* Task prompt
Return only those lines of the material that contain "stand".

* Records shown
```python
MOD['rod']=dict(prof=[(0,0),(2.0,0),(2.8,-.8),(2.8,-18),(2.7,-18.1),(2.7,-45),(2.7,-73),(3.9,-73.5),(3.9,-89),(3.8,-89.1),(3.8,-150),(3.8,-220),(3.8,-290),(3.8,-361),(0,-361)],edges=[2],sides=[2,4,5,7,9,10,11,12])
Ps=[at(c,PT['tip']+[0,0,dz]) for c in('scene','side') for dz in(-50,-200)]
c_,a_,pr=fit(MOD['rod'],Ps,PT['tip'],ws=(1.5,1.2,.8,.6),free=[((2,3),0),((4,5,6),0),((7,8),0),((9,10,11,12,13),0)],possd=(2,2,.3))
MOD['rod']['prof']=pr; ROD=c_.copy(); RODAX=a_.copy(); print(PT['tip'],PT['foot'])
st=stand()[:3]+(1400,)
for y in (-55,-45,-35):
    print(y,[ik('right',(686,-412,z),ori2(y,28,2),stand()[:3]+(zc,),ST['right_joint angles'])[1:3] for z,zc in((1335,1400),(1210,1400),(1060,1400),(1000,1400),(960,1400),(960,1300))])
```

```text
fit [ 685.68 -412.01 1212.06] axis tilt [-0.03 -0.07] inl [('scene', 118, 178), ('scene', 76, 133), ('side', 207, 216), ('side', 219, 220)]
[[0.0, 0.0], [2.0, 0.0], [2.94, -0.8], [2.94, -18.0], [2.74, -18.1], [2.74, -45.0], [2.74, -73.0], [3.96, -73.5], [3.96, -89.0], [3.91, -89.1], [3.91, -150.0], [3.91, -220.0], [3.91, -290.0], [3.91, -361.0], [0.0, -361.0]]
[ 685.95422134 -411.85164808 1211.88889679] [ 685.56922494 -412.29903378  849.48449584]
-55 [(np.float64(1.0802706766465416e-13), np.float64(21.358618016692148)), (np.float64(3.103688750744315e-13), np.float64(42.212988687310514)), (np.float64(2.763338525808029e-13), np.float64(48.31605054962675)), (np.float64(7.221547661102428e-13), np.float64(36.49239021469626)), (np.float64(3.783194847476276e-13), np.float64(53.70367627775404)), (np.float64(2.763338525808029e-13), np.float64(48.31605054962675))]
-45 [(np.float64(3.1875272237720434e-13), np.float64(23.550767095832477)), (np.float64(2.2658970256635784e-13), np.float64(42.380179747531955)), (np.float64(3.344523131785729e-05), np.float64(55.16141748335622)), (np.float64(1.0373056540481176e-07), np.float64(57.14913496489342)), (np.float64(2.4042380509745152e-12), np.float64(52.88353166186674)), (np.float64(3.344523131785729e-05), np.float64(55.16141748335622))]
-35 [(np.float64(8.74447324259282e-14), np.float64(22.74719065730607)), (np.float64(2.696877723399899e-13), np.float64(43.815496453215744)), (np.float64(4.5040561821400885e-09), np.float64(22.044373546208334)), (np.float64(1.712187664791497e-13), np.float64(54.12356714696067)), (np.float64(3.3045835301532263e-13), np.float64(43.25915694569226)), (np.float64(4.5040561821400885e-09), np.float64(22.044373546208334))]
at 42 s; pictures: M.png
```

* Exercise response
st=stand()[:3]+(1400,)
    print(y,[ik('right',(686,-412,z),ori2(y,28,2),stand()[:3]+(zc,),ST['right_joint angles'])[1:3] for z,zc in((1335,1400),(1210,1400),(1060,1400),(1000,1400),(960,1400),(960,1300))])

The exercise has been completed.